Hoy al mediodía, Abel Romero se sentó frente a un fiscal por primera vez en su vida, el doctor Jorge Grieco, luego de que lo detuvieran el sábado pasado por la tarde cuando volvió a su barrio de Monte Chingolo con su bicicleta negra, una playera vieja y despintada. Se había fugado, poco antes. Su pareja, Cristina Iglesias y su hija Ada, de 7 años, estaban desaparecidas, con rastros de sangre lavados en la casa que compartían en la calle Purita al 4000 en Chingolo, partido de Lanús. El fiscal Grieco no podía hablar de un femicidio sin un cuerpo en la morgue. Pero Romero, que había comenzado a vivir con Cristina hace poco menos de dos meses, tenía todos los números.
Dolores, la hija mayor de Cristina, lo había encontrado en la casa de la calle Purita de casualidad, cuando fue desesperada luego de recibir respuestas desde el número de su mamá que no eran los audios de siempre, las videollamadas, sino textos con evasivas. Dolores comenzó a revisar los cajones: estaban vacíos, en la puerta había una bolsa de consorcio con fotos y juegos de su hermana, la mochilita escolar apoyada junto al marco de la puerta. Romero, de 27 años, le dijo que su madre “fue a pasar la cuarentena a la casa de una amiga con la nena”, se escapó apenas pudo.
Fue Dolores la que encontró la sangre lavada, primero en el colchón de su madre y en el sommier, luego en las paredes. Pero no encontró a su mamá, o a su hermanita. Horas después, el fiscal Grieco allanaba la pieza donde Romero vivía con su hermana: allí aparecieron las llaves de Cristina, su documento.

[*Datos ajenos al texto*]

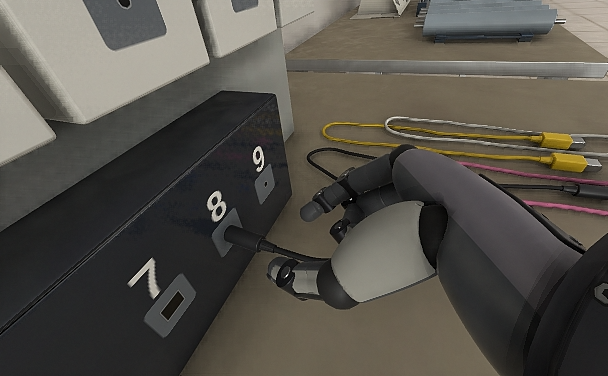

Al día siguiente, con Romero ya arrestado, los perros rastreadores de cadáveres de la Policía Bonaerense entraron a la casa en Purita y comenzaron a ladrar. Señalaron el patio, tierra movida. Comenzaron a cavar. El pozo era profundo. El cuerpo de Cristina estaba ahí, bajo una manta, el de Ada abrazado a ella, ambos con puñaladas mortales en el cuello.
Hoy al mediodía, Romero, que nunca fue acusado de un delito en su vida, con una plancha de antecedentes limpias, intentó esquivar las preguntas de Grieco y del abogado Mariano Lizardo, que representa a la familia de Cristina junto a la doctora Paula Ojeda, especialista en violencia de género.
Al final, Romero habló. Confesó todo, durante una hora y media de declaración.

Romero contó una versión que en su mente quizás creyó que le serviría, que Cristina le reprochaba que tuviera aventuras con chicas de su propia edad, una historia machista de celos. Así, según Romero, Cristina lo atacó con un cuchillo.
Lo cierto es que con ese cuchillo, que luego lavó y descartó en el patio, el femicida apuñaló a su pareja hasta matarla, en el cuello, una y otra vez. Luego, corrió al cuarto de Ada, la sujetó en la cama y la atravesó con el filo, también en la garganta.
Romero encendió el lavarropas y comenzó a lavar, introdujo en la máquina hasta los peluches ensangrentados de Ada. Reconoció que preparó una historia para contarle a Dolores, que él mismo tomó el teléfono para responder por WhatsApp. Volvió a la casa, dijo, para buscar algo que se había olvidado.
Así, gracias al trabajo del fiscal Grieco, un femicida que reconoció un crimen aberrante fue encontrado y arrestado en menos de dos días, en medio de una pandemia que frena el aparato de la Justicia, que complica pericias y allanamientos.
El abogado Lizardo asegura: “Fue aberrante escuchar su declaración. Nunca mostró arrepentimiento”.
Así, Romero fue acusado de doble homicidio agravado por alevosía, vínculo y violencia de género, una cadena perpetua casi asegurada.
El doble crimen de Cristina y Ada disparó un reclamo masivo en medio de los tiempos del coronavirus por la violencia de género en el aislamiento y la tasa de femicidios que no se detiene. Hoy a las 18, organizaciones feministas realizarán un ruidazo a nivel nacional en balcones y ventanas.